Polacy pod wpływem rosyjskiej propagandy. Agenci z Moskwy wkroczyli na TikToka
Analityk zauważa, że za pośrednictwem TikToka rosyjskie służby specjalne rozpowszechniają informacje propagandowe, a także starają się wywołać emocjonalną reakcję, chcąc w ten sposób kontrolować nastroje w polskim społeczeństwie. Jak zauważa, jednocześnie pod propagandowymi filmikami często wyłączane są komentarze, by uniemożliwić wyrażanie krytyki.
– I mogę z całą pewnością powiedzieć, że to właśnie TikTok, w którym profile tworzone w Rosji błyskawicznie rozprzestrzeniają dezinformację, jest w dużej mierze odpowiedzialny za kształtowanie antyukraińskich nastrojów w Polsce – mówił Broncel.
Według eksperta rosyjski wywiad obecny jest we wszystkich popularnych w Polsce sieciach społecznościowych, w tam na X, Facebooku, Instagramie, YouTube i TikToku. Jego zdaniem działają one „agresywnie i na dużą skalę”, a polskie służby nie są w stanie nad tym zapanować.
Tak Rosjanie chcą wywrzeć nacisk na Polaków. Wysyłają jasny komunikat
Rosyjska propaganda skupia się w polskim internecie na konkretnym komunikacie, nawołującym do zaprzestania pomocy Ukrainie. Co gorsza, zdaniem analityka Rosjanie odnoszą na tym polu częściowy sukces, co widać po nastrojach panujących wśród internautów.
– Często jest mi wstyd za Polaków, gdy widzę komentarze na Twitterze, Facebooku czy TikToku atakujące Ukraińców, którzy są w moim kraju legalnie, pracują, płacą podatki, zasymilowali się – podkreśla Broncel.
Rosyjska propaganda przybiera różne formy. Jak wylicza ekspert, w polskim internecie można łatwo natknąć się m.in. na treści ocieplające wizerunek Władimira Putina, ukazujące szczęśliwe życie w Rosji, przybliżające rosyjską kulturę i podkreślające związki między Polakami a Rosjanami.
Ukraina-Rosja. Moskwa chce pozbawić Kijów sojusznika. Wykorzystuje Polaków
Bronel przypomina, że wszystko to ma jeden cel: żeby młodzi ludzie, którzy siedzą na TikToku, nie myśleli i nie pamiętali o zbrodniach, które Rosjanie popełniali w Gruzji, w Ukrainie czy nawet przeciwko rosyjskim opozycjonistom.
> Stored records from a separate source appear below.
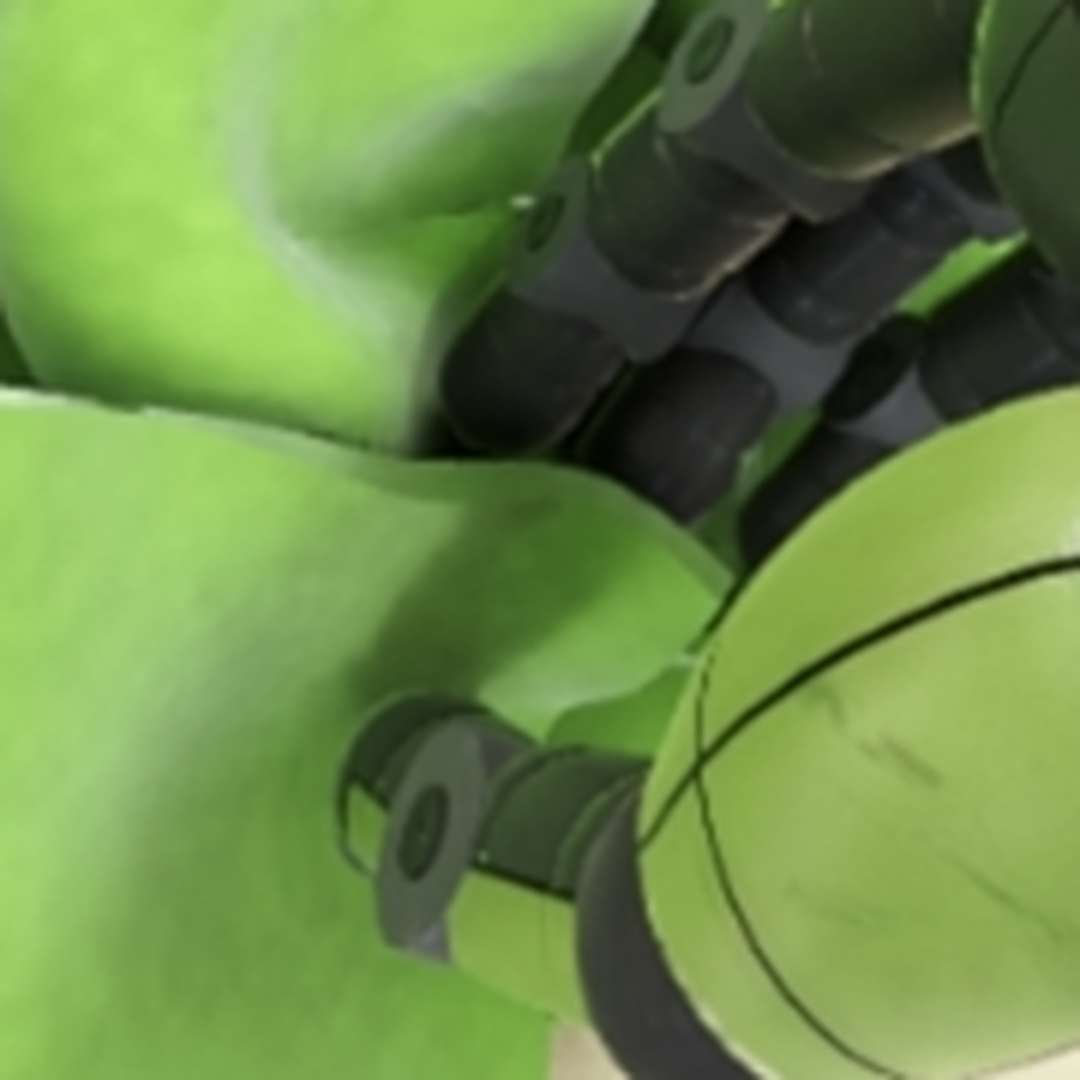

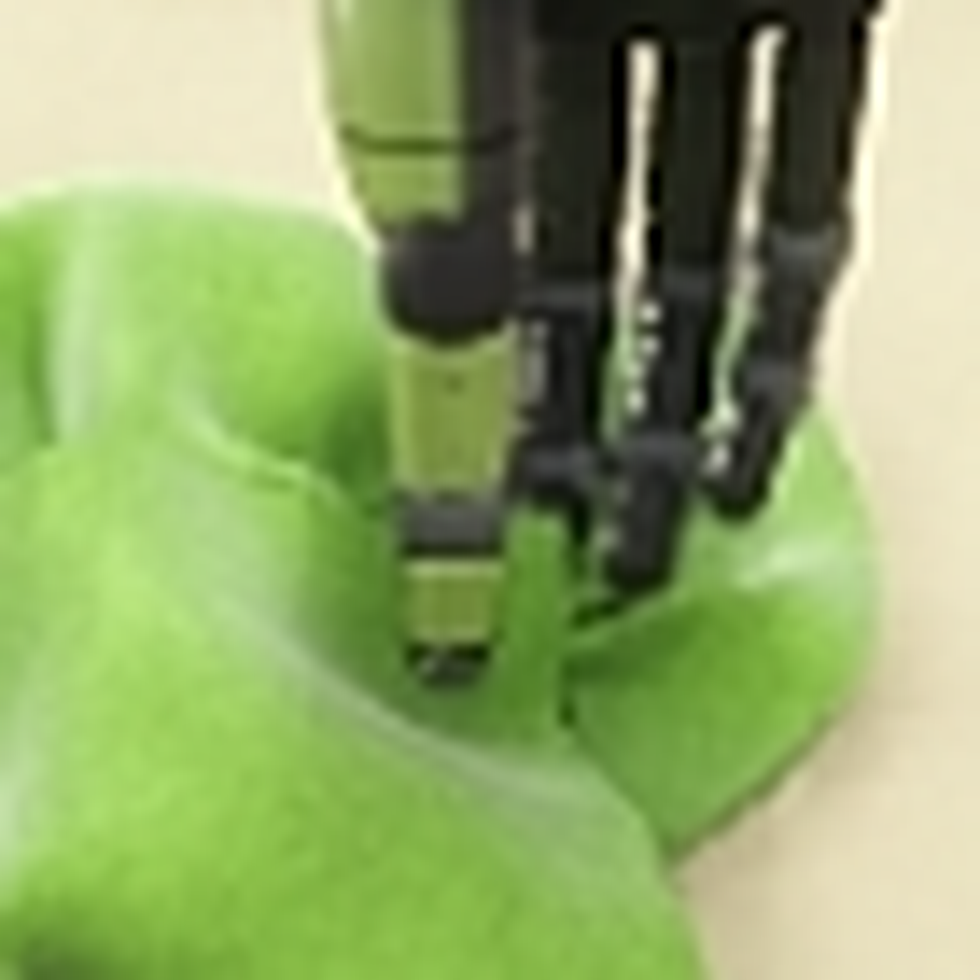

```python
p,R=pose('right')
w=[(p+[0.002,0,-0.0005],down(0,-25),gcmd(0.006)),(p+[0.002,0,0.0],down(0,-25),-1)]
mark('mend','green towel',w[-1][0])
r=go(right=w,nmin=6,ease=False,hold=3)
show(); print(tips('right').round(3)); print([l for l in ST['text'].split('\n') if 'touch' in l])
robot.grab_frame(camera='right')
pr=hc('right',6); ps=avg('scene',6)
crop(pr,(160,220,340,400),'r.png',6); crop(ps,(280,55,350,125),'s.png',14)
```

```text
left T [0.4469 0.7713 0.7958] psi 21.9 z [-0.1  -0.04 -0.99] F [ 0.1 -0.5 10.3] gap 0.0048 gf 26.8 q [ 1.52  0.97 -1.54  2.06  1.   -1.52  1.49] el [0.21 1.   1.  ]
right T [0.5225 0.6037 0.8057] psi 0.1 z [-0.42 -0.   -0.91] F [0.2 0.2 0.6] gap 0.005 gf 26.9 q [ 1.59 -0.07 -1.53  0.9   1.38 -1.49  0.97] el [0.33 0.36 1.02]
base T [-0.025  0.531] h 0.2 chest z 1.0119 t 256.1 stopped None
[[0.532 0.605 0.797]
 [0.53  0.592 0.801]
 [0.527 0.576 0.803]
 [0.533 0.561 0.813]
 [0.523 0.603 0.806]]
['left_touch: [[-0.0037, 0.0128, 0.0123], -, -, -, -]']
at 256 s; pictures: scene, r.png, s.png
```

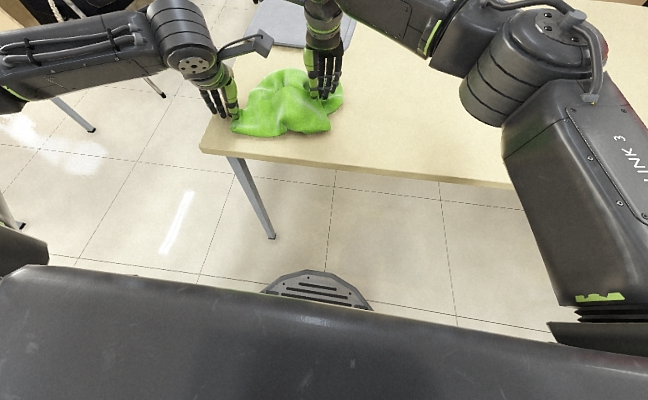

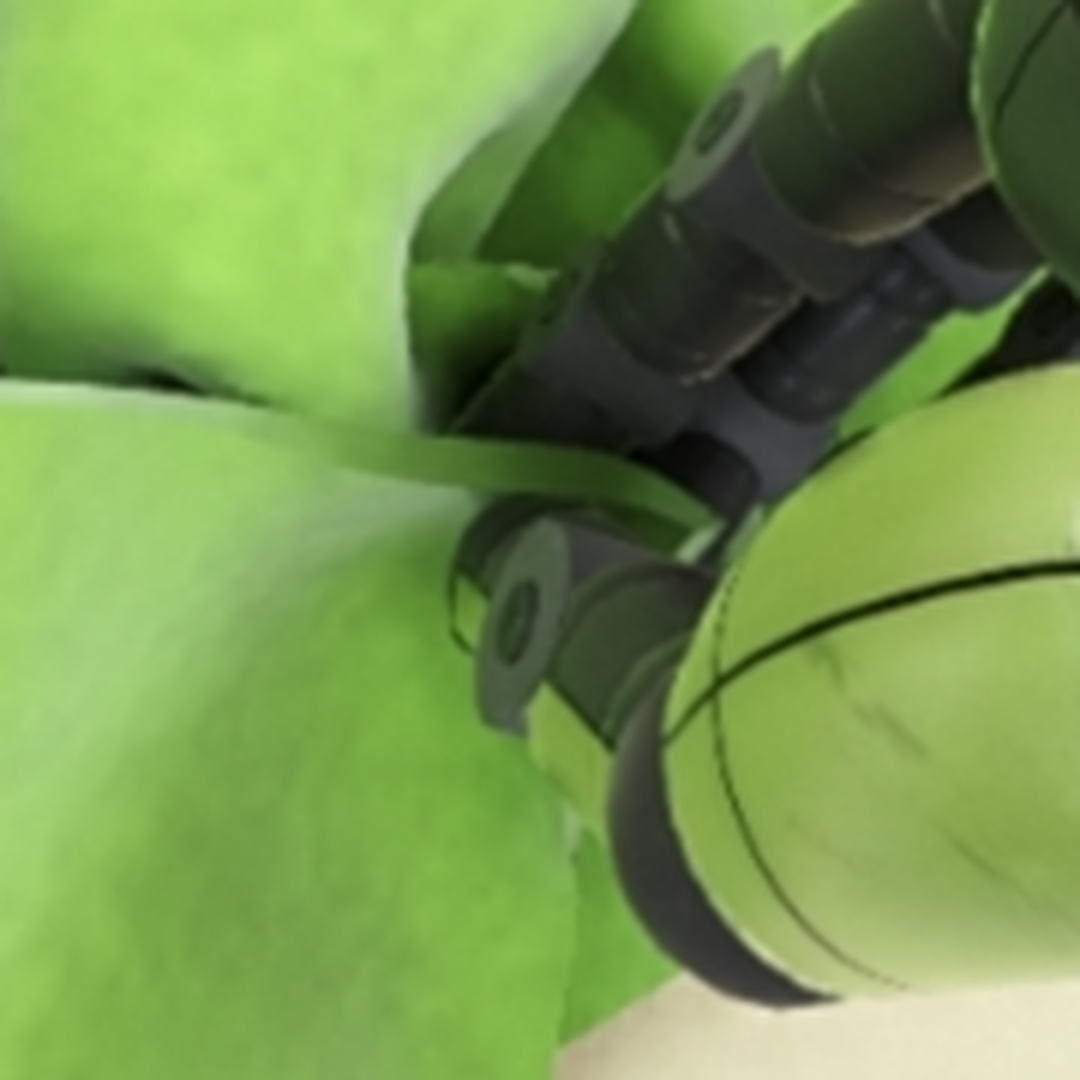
Nie ma konkretnej recepty na powstrzymanie tego rodzaju działań. Eksperci zalecają jednak internautom staranne weryfikowanie oglądanych treści, sprawdzanie faktów i ostrożność w ocenie podsuwanych przez algorytmy wiadomości, zwłaszcza tych dotyczących kwestii wrażliwych.